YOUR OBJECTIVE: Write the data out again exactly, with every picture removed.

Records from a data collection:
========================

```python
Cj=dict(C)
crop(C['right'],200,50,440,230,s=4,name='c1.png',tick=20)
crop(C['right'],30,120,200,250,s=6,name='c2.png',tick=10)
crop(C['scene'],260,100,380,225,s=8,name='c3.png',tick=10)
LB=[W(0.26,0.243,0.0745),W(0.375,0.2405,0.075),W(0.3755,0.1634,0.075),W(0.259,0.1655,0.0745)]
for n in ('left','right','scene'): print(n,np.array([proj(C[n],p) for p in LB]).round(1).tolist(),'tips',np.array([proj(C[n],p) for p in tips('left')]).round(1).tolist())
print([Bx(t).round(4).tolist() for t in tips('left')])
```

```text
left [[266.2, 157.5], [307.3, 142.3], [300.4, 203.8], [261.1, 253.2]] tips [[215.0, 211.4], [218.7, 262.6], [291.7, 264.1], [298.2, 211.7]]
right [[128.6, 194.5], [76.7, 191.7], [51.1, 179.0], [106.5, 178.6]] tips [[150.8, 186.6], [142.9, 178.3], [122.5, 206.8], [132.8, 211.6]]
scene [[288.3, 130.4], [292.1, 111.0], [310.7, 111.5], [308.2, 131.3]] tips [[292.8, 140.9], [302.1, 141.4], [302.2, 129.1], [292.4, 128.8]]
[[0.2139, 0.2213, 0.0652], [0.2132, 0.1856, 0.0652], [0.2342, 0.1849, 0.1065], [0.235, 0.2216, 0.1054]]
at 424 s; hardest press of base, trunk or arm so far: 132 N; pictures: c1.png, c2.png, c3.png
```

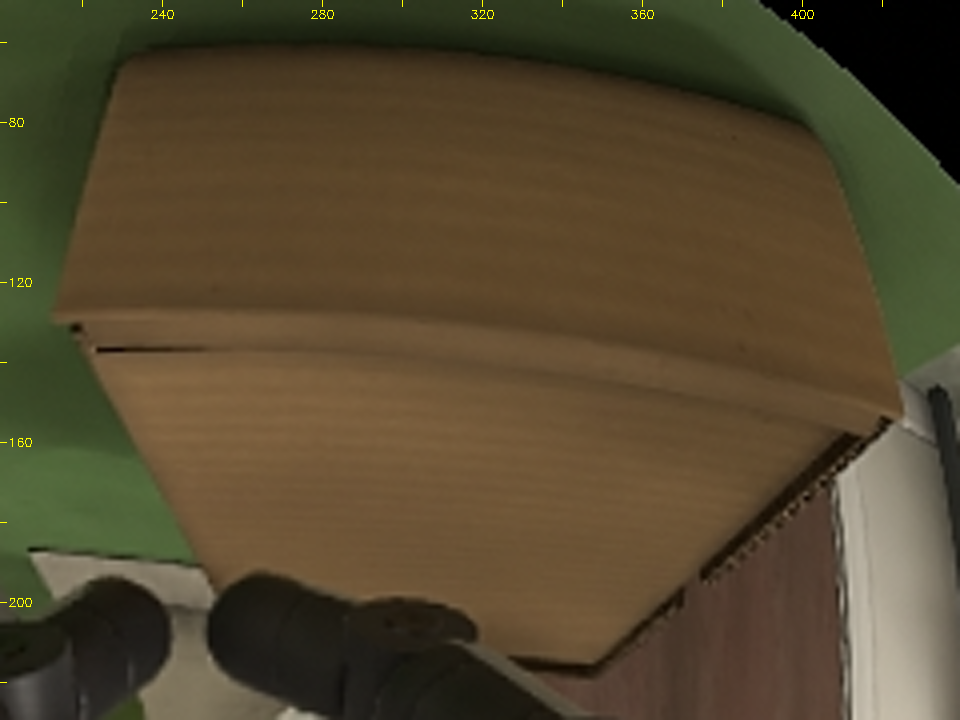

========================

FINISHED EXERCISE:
```python
Cj=dict(C)
crop(C['right'],200,50,440,230,s=4,name='c1.png',tick=20)
crop(C['right'],30,120,200,250,s=6,name='c2.png',tick=10)
crop(C['scene'],260,100,380,225,s=8,name='c3.png',tick=10)
LB=[W(0.26,0.243,0.0745),W(0.375,0.2405,0.075),W(0.3755,0.1634,0.075),W(0.259,0.1655,0.0745)]
for n in ('left','right','scene'): print(n,np.array([proj(C[n],p) for p in LB]).round(1).tolist(),'tips',np.array([proj(C[n],p) for p in tips('left')]).round(1).tolist())
print([Bx(t).round(4).tolist() for t in tips('left')])
```

```text
left [[266.2, 157.5], [307.3, 142.3], [300.4, 203.8], [261.1, 253.2]] tips [[215.0, 211.4], [218.7, 262.6], [291.7, 264.1], [298.2, 211.7]]
right [[128.6, 194.5], [76.7, 191.7], [51.1, 179.0], [106.5, 178.6]] tips [[150.8, 186.6], [142.9, 178.3], [122.5, 206.8], [132.8, 211.6]]
scene [[288.3, 130.4], [292.1, 111.0], [310.7, 111.5], [308.2, 131.3]] tips [[292.8, 140.9], [302.1, 141.4], [302.2, 129.1], [292.4, 128.8]]
[[0.2139, 0.2213, 0.0652], [0.2132, 0.1856, 0.0652], [0.2342, 0.1849, 0.1065], [0.235, 0.2216, 0.1054]]
at 424 s; hardest press of base, trunk or arm so far: 132 N; pictures: c1.png, c2.png, c3.png
```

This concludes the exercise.